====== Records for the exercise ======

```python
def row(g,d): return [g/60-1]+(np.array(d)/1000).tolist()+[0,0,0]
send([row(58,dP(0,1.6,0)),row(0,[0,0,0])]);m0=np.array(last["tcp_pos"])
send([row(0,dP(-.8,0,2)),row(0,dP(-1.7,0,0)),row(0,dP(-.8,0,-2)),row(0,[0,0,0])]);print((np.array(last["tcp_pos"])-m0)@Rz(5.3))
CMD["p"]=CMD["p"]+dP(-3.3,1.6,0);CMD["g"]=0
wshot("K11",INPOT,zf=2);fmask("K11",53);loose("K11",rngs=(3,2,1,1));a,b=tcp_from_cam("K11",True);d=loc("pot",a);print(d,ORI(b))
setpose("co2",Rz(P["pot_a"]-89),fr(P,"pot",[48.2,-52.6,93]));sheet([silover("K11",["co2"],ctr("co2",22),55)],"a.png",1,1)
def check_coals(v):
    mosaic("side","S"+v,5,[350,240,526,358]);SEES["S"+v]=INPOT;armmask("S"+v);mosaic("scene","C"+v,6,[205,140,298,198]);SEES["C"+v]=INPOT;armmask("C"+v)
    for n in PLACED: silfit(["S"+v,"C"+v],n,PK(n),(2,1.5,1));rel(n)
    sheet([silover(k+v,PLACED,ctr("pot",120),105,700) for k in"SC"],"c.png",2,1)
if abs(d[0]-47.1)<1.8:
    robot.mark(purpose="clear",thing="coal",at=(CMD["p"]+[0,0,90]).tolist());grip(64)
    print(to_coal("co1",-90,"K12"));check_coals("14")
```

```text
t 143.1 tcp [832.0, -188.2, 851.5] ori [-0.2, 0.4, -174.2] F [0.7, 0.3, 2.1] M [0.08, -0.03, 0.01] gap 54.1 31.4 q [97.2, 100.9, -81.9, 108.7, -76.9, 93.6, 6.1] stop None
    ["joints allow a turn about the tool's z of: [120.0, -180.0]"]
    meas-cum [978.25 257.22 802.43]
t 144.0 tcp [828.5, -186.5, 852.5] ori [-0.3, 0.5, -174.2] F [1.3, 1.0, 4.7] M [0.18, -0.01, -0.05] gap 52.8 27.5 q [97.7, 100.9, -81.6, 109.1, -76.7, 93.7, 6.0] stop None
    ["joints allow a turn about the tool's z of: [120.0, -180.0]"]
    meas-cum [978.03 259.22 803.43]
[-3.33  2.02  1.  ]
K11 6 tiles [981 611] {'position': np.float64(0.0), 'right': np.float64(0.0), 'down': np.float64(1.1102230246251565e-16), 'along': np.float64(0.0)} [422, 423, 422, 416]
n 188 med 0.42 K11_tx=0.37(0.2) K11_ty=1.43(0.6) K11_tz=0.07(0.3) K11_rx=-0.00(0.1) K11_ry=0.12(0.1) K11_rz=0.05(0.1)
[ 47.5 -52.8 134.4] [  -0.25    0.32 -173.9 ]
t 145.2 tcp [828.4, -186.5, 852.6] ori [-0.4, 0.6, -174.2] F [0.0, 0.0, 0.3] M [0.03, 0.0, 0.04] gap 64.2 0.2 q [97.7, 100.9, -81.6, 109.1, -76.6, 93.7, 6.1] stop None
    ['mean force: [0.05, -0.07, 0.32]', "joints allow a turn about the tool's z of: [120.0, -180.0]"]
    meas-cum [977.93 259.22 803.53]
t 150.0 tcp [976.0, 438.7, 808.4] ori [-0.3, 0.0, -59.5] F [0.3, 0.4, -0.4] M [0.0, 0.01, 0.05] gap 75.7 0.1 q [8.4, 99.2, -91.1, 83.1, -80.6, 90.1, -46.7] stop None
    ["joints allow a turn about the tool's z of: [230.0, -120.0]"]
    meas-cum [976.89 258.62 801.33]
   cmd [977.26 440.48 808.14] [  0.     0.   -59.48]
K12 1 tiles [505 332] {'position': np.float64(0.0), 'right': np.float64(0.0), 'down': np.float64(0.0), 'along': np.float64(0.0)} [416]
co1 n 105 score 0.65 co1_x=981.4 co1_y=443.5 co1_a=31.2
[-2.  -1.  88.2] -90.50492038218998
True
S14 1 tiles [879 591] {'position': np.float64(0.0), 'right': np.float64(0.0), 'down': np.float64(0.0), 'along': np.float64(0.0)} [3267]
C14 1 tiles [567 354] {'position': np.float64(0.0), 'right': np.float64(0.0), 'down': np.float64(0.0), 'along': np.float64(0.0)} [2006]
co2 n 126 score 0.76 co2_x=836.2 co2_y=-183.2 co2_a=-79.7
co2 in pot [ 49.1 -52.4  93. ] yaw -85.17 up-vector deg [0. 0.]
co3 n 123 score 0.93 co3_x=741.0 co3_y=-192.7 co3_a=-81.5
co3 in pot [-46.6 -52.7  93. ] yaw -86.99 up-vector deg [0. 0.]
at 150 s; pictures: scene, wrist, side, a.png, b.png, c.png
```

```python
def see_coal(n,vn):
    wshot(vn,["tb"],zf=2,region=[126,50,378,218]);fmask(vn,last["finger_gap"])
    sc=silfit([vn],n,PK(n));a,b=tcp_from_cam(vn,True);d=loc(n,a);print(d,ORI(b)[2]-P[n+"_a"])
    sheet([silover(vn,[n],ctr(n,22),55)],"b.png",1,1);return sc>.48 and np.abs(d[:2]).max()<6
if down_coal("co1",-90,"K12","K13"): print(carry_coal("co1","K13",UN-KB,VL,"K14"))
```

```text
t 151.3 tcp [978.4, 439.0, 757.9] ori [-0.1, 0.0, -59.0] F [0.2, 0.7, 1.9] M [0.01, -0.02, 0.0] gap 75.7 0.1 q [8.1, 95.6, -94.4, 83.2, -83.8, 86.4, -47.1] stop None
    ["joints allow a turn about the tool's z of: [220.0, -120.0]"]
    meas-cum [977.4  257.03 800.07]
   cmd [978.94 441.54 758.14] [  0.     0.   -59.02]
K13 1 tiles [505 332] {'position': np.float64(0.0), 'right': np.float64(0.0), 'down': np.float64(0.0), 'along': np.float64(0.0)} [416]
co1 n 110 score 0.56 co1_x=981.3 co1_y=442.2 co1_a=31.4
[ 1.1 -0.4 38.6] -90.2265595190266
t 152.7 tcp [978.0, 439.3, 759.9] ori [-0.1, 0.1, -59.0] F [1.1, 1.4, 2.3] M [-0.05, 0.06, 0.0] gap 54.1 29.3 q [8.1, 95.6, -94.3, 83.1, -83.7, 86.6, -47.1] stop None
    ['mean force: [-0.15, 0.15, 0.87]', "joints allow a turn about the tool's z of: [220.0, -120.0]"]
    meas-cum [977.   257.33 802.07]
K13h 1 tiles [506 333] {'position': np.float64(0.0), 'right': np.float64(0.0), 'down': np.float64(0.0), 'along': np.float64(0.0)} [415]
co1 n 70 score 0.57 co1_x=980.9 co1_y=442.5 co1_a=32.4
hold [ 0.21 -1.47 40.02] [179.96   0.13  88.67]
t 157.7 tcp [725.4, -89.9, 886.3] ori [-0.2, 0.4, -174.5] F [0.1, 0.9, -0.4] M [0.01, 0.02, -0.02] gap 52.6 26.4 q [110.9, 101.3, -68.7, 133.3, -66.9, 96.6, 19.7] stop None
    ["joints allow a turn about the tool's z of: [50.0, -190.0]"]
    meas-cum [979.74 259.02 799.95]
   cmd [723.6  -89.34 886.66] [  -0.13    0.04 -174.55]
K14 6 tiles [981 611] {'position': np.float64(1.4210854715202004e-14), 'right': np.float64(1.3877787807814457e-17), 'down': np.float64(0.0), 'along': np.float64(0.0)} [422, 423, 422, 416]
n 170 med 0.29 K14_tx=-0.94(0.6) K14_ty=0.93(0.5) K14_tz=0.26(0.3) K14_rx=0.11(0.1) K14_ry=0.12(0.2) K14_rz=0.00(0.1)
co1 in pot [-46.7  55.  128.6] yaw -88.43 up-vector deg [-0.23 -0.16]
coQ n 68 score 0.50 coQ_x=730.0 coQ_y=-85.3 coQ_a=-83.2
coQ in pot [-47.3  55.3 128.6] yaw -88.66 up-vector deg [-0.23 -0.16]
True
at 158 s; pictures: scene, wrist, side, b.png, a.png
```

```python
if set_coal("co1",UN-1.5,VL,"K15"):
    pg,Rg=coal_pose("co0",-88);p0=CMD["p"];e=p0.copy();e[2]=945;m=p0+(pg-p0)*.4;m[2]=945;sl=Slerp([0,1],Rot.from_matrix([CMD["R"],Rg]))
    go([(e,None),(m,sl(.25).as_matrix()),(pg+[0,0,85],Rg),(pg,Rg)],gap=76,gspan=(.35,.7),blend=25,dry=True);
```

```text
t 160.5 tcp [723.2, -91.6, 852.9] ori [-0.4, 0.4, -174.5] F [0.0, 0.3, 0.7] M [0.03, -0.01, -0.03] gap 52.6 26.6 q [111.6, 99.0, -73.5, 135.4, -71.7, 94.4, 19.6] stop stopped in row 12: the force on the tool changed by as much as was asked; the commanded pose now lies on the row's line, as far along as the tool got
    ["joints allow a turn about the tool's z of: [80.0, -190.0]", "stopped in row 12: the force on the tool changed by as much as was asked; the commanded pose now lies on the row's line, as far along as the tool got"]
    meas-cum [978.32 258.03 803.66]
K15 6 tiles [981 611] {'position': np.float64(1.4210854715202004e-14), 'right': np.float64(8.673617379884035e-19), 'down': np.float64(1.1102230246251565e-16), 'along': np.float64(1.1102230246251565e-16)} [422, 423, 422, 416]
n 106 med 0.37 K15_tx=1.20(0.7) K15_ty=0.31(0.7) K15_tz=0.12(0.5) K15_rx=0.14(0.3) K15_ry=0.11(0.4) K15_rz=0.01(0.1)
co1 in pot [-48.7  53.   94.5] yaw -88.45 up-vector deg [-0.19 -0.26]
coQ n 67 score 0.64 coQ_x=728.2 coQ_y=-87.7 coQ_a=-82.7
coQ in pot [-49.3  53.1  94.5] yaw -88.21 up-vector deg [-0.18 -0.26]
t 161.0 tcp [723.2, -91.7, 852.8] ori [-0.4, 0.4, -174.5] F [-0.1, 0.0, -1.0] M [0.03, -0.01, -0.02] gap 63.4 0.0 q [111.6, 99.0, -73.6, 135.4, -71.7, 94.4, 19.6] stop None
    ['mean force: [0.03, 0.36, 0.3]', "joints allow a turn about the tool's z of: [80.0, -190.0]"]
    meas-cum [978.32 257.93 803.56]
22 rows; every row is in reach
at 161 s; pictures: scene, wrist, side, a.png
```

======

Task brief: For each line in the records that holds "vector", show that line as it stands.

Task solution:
co2 in pot [ 49.1 -52.4  93. ] yaw -85.17 up-vector deg [0. 0.]
co3 in pot [-46.6 -52.7  93. ] yaw -86.99 up-vector deg [0. 0.]
co1 in pot [-46.7  55.  128.6] yaw -88.43 up-vector deg [-0.23 -0.16]
coQ in pot [-47.3  55.3 128.6] yaw -88.66 up-vector deg [-0.23 -0.16]
co1 in pot [-48.7  53.   94.5] yaw -88.45 up-vector deg [-0.19 -0.26]
coQ in pot [-49.3  53.1  94.5] yaw -88.21 up-vector deg [-0.18 -0.26]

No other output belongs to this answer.